This story was originally published by The Guardian and appears here as part of the Climate Desk collaboration

The economic rescue packages to deal with the impact of the coronavirus must also be green, a growing chorus of environmental campaigners have urged, concerned that hasty measures will lock the world into a high-carbon future.

“Governments need to put huge amounts of money into trying to sustain jobs and livelihoods,” said Mary Robinson, a former Irish president and UN high commissioner for human rights, who served twice as UN climate envoy. “But they must do it with a very strong green emphasis. The threat from climate change is as real as the threat from Covid-19, though it seems far away.”

“Money has poured into the fossil fuel industry since the Paris agreement [of 2015],” she said. “That can’t continue.”

But she said the changes wrought in societies around the world by dealing with Covid-19 would also demonstrate to people that the changes needed to achieve a low-carbon future were much less drastic and far more palatable.
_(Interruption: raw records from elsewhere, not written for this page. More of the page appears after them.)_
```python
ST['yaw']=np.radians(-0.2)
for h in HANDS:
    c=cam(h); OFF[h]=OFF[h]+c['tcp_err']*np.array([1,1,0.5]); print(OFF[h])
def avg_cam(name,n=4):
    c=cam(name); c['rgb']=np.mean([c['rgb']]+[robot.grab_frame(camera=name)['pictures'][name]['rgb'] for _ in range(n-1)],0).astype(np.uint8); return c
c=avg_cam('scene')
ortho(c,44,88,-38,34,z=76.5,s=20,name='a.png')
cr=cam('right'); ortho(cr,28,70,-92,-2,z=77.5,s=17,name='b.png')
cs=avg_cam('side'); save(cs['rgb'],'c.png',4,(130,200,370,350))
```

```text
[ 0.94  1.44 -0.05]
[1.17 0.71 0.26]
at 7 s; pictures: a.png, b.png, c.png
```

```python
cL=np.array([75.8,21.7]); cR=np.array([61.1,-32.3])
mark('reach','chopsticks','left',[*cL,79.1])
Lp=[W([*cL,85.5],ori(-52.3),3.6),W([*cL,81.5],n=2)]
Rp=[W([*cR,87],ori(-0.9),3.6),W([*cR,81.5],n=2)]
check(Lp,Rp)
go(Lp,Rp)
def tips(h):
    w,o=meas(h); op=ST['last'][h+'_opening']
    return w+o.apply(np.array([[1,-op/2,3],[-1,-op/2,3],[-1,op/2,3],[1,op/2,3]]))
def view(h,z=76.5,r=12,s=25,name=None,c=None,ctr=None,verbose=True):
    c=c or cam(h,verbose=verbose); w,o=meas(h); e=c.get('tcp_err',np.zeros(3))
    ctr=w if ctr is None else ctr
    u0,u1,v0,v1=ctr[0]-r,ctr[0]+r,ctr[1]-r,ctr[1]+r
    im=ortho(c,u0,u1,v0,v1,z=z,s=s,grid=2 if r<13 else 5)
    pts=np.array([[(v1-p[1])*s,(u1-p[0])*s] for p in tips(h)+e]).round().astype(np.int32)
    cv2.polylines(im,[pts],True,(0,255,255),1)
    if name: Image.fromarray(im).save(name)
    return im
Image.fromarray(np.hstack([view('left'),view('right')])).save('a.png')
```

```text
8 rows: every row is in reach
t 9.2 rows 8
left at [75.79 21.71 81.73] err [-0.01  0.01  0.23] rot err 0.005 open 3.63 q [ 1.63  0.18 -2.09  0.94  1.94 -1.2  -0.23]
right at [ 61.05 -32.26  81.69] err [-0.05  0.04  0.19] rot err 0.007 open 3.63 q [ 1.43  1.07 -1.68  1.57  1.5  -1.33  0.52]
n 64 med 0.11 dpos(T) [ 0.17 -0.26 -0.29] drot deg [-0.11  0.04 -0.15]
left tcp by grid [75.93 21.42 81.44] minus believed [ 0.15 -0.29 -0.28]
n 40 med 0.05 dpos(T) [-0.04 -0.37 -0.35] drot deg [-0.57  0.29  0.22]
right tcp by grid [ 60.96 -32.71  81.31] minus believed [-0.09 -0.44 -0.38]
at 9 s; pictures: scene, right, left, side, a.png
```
As far as the climate was concerned, “we must not go back to bad habits afterwards”, she said. “It will be easier to persuade people, as we have had to change so dramatically because of this threat.”

Economic plans worth trillions of dollars in public money are being rolled out to stave off the immediate collapse of some badly hit businesses, such as airlines and tourism – and to protect the incomes of workers in danger of redundancy as normal life becomes impossible across Europe and large parts of the US, as it already has in many parts of east Asia.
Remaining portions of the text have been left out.